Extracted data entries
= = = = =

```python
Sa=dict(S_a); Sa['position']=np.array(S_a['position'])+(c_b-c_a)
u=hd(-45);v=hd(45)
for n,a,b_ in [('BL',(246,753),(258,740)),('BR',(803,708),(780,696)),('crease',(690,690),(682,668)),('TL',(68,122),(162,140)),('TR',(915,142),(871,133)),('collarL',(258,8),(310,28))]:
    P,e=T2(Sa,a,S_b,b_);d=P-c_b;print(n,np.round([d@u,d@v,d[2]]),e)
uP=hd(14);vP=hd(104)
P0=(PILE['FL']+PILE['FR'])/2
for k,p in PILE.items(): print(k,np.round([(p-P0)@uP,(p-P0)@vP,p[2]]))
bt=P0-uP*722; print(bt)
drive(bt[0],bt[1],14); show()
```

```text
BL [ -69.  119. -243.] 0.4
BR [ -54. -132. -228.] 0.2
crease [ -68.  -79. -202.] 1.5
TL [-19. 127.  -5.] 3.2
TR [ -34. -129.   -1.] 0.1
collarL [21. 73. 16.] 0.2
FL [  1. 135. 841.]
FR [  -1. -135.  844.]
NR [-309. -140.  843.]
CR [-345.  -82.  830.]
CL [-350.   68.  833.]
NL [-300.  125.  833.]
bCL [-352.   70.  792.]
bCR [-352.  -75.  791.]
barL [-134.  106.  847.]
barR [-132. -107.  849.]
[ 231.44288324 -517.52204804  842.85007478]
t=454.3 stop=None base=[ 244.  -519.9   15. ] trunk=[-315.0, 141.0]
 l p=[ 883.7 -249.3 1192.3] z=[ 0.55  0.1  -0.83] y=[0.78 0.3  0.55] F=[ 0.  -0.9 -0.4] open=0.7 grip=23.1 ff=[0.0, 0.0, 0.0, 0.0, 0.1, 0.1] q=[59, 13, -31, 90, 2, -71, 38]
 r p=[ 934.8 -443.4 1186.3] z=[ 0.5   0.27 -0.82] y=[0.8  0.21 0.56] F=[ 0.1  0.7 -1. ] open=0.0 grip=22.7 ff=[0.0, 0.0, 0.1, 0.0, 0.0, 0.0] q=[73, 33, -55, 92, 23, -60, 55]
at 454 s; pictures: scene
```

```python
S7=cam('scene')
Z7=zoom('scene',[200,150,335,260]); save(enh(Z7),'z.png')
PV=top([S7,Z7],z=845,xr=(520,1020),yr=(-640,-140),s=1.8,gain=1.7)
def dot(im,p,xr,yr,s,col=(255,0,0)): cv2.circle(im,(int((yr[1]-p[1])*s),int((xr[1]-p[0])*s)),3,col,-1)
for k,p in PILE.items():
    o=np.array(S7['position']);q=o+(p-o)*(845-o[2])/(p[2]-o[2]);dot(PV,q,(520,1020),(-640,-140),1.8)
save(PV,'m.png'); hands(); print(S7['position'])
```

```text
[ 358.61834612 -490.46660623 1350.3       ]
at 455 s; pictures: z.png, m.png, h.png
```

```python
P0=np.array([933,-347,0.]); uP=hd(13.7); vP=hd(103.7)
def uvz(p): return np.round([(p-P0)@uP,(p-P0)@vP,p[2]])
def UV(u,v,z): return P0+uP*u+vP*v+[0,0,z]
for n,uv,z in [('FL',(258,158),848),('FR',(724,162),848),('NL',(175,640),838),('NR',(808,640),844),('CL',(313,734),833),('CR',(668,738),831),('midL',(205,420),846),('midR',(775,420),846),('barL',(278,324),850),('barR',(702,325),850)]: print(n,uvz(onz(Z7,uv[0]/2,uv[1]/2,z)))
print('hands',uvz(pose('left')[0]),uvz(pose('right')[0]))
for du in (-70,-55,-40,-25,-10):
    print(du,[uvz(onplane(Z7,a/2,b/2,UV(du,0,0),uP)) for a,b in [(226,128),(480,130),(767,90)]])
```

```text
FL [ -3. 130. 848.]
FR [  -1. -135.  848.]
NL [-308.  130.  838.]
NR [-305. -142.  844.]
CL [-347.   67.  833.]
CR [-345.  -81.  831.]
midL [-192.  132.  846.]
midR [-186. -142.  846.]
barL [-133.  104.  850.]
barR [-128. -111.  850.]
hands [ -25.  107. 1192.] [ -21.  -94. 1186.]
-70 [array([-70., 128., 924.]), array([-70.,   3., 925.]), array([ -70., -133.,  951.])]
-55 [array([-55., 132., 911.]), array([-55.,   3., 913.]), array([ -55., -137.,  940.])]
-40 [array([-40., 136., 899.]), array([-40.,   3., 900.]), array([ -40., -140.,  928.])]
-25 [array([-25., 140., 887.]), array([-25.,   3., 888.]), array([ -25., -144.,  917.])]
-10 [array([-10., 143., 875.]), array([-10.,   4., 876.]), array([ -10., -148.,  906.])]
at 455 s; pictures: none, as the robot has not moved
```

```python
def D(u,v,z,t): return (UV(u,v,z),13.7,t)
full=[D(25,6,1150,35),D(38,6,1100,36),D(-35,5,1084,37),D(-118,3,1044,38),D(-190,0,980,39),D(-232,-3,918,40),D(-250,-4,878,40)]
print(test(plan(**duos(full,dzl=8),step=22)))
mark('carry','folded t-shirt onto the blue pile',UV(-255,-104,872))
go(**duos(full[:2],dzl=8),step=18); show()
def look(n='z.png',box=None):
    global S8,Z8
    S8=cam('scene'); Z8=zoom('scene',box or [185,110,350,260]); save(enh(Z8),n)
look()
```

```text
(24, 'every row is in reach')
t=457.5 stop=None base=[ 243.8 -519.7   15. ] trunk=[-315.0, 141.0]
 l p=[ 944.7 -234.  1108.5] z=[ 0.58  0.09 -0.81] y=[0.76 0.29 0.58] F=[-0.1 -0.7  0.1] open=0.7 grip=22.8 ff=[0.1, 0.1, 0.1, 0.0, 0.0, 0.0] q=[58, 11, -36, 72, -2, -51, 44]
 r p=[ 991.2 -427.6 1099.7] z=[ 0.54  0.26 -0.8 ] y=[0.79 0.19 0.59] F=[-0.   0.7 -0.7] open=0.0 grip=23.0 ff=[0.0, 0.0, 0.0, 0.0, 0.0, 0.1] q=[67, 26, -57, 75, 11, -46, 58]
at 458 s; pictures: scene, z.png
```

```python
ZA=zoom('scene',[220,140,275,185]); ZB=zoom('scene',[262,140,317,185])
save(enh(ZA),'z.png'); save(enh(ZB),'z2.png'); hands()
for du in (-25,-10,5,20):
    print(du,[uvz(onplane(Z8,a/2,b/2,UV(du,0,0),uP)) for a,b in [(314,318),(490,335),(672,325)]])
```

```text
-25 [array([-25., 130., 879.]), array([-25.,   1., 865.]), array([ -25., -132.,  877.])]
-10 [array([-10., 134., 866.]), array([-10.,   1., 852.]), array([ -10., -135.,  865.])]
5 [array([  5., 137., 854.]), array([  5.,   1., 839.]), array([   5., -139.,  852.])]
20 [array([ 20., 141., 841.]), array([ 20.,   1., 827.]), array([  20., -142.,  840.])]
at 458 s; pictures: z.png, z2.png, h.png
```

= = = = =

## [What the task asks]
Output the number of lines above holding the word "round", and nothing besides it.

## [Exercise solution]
3